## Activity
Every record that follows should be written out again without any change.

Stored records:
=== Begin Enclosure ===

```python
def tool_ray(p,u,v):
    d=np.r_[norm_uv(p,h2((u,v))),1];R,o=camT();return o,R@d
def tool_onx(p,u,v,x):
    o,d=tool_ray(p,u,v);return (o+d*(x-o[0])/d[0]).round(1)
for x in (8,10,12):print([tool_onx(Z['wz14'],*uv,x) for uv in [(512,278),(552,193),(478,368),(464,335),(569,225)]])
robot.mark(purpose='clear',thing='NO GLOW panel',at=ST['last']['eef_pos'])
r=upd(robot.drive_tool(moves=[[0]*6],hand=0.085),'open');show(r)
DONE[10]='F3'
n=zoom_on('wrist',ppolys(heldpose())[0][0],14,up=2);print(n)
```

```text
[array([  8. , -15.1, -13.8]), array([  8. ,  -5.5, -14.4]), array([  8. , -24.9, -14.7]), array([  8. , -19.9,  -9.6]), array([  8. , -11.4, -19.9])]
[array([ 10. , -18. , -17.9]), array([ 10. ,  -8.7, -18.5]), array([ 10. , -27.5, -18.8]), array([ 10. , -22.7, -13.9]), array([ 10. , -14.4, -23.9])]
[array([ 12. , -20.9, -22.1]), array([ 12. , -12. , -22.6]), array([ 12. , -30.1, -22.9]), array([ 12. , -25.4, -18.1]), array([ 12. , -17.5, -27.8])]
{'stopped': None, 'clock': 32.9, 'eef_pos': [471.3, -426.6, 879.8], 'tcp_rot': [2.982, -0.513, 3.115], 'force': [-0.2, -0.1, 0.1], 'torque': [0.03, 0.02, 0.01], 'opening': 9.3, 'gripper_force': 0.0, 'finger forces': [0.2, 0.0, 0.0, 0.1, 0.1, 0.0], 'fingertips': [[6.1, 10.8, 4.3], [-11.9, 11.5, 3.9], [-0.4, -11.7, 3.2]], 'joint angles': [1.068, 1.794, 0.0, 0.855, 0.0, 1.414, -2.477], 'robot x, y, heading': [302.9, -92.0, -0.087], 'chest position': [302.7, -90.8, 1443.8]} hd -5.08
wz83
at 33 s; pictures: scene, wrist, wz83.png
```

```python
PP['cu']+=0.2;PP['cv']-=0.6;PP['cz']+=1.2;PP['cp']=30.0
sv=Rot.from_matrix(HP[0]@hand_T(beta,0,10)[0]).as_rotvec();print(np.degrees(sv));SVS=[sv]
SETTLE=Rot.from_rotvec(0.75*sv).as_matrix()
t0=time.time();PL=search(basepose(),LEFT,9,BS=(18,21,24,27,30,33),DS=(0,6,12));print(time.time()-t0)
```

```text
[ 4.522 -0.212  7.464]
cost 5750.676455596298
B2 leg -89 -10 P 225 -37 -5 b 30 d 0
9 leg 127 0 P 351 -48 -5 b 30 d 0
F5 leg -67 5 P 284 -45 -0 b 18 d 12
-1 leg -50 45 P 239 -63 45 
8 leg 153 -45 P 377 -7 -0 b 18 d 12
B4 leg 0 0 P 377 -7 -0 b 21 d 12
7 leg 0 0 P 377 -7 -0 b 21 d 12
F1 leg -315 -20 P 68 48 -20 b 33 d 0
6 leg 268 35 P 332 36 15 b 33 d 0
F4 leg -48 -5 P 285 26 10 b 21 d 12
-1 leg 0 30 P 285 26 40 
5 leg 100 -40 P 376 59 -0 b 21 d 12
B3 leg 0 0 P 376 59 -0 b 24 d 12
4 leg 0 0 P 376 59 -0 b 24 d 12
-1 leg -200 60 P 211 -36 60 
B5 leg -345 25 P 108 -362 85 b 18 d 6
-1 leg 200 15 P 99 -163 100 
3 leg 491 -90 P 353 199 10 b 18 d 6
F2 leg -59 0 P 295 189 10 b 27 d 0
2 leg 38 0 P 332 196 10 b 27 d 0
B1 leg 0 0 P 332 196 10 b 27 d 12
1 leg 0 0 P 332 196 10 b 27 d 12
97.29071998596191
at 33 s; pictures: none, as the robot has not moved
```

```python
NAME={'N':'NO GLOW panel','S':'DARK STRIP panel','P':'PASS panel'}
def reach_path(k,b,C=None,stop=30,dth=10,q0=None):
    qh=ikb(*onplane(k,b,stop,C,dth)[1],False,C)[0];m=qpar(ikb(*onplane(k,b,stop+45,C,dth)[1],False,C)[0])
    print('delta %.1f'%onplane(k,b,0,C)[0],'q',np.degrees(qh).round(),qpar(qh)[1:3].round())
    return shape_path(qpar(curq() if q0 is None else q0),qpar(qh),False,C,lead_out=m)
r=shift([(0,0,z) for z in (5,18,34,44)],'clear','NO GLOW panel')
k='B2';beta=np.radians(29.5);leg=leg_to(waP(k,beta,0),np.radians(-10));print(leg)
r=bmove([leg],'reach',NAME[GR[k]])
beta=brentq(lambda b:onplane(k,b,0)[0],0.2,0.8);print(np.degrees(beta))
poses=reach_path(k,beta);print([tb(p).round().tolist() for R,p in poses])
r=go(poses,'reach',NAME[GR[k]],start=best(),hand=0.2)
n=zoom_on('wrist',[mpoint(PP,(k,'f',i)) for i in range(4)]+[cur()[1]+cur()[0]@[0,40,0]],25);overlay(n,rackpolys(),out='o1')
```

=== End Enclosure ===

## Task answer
```python
def tool_ray(p,u,v):
    d=np.r_[norm_uv(p,h2((u,v))),1];R,o=camT();return o,R@d
def tool_onx(p,u,v,x):
    o,d=tool_ray(p,u,v);return (o+d*(x-o[0])/d[0]).round(1)
for x in (8,10,12):print([tool_onx(Z['wz14'],*uv,x) for uv in [(512,278),(552,193),(478,368),(464,335),(569,225)]])
robot.mark(purpose='clear',thing='NO GLOW panel',at=ST['last']['eef_pos'])
r=upd(robot.drive_tool(moves=[[0]*6],hand=0.085),'open');show(r)
DONE[10]='F3'
n=zoom_on('wrist',ppolys(heldpose())[0][0],14,up=2);print(n)
```

```text
[array([  8. , -15.1, -13.8]), array([  8. ,  -5.5, -14.4]), array([  8. , -24.9, -14.7]), array([  8. , -19.9,  -9.6]), array([  8. , -11.4, -19.9])]
[array([ 10. , -18. , -17.9]), array([ 10. ,  -8.7, -18.5]), array([ 10. , -27.5, -18.8]), array([ 10. , -22.7, -13.9]), array([ 10. , -14.4, -23.9])]
[array([ 12. , -20.9, -22.1]), array([ 12. , -12. , -22.6]), array([ 12. , -30.1, -22.9]), array([ 12. , -25.4, -18.1]), array([ 12. , -17.5, -27.8])]
{'stopped': None, 'clock': 32.9, 'eef_pos': [471.3, -426.6, 879.8], 'tcp_rot': [2.982, -0.513, 3.115], 'force': [-0.2, -0.1, 0.1], 'torque': [0.03, 0.02, 0.01], 'opening': 9.3, 'gripper_force': 0.0, 'finger forces': [0.2, 0.0, 0.0, 0.1, 0.1, 0.0], 'fingertips': [[6.1, 10.8, 4.3], [-11.9, 11.5, 3.9], [-0.4, -11.7, 3.2]], 'joint angles': [1.068, 1.794, 0.0, 0.855, 0.0, 1.414, -2.477], 'robot x, y, heading': [302.9, -92.0, -0.087], 'chest position': [302.7, -90.8, 1443.8]} hd -5.08
wz83
at 33 s; pictures: scene, wrist, wz83.png
```

```python
PP['cu']+=0.2;PP['cv']-=0.6;PP['cz']+=1.2;PP['cp']=30.0
sv=Rot.from_matrix(HP[0]@hand_T(beta,0,10)[0]).as_rotvec();print(np.degrees(sv));SVS=[sv]
SETTLE=Rot.from_rotvec(0.75*sv).as_matrix()
t0=time.time();PL=search(basepose(),LEFT,9,BS=(18,21,24,27,30,33),DS=(0,6,12));print(time.time()-t0)
```

```text
[ 4.522 -0.212  7.464]
cost 5750.676455596298
B2 leg -89 -10 P 225 -37 -5 b 30 d 0
9 leg 127 0 P 351 -48 -5 b 30 d 0
F5 leg -67 5 P 284 -45 -0 b 18 d 12
-1 leg -50 45 P 239 -63 45 
8 leg 153 -45 P 377 -7 -0 b 18 d 12
B4 leg 0 0 P 377 -7 -0 b 21 d 12
7 leg 0 0 P 377 -7 -0 b 21 d 12
F1 leg -315 -20 P 68 48 -20 b 33 d 0
6 leg 268 35 P 332 36 15 b 33 d 0
F4 leg -48 -5 P 285 26 10 b 21 d 12
-1 leg 0 30 P 285 26 40 
5 leg 100 -40 P 376 59 -0 b 21 d 12
B3 leg 0 0 P 376 59 -0 b 24 d 12
4 leg 0 0 P 376 59 -0 b 24 d 12
-1 leg -200 60 P 211 -36 60 
B5 leg -345 25 P 108 -362 85 b 18 d 6
-1 leg 200 15 P 99 -163 100 
3 leg 491 -90 P 353 199 10 b 18 d 6
F2 leg -59 0 P 295 189 10 b 27 d 0
2 leg 38 0 P 332 196 10 b 27 d 0
B1 leg 0 0 P 332 196 10 b 27 d 12
1 leg 0 0 P 332 196 10 b 27 d 12
97.29071998596191
at 33 s; pictures: none, as the robot has not moved
```

```python
NAME={'N':'NO GLOW panel','S':'DARK STRIP panel','P':'PASS panel'}
def reach_path(k,b,C=None,stop=30,dth=10,q0=None):
    qh=ikb(*onplane(k,b,stop,C,dth)[1],False,C)[0];m=qpar(ikb(*onplane(k,b,stop+45,C,dth)[1],False,C)[0])
    print('delta %.1f'%onplane(k,b,0,C)[0],'q',np.degrees(qh).round(),qpar(qh)[1:3].round())
    return shape_path(qpar(curq() if q0 is None else q0),qpar(qh),False,C,lead_out=m)
r=shift([(0,0,z) for z in (5,18,34,44)],'clear','NO GLOW panel')
k='B2';beta=np.radians(29.5);leg=leg_to(waP(k,beta,0),np.radians(-10));print(leg)
r=bmove([leg],'reach',NAME[GR[k]])
beta=brentq(lambda b:onplane(k,b,0)[0],0.2,0.8);print(np.degrees(beta))
poses=reach_path(k,beta);print([tb(p).round().tolist() for R,p in poses])
r=go(poses,'reach',NAME[GR[k]],start=best(),hand=0.2)
n=zoom_on('wrist',[mpoint(PP,(k,'f',i)) for i in range(4)]+[cur()[1]+cur()[0]@[0,40,0]],25);overlay(n,rackpolys(),out='o1')
```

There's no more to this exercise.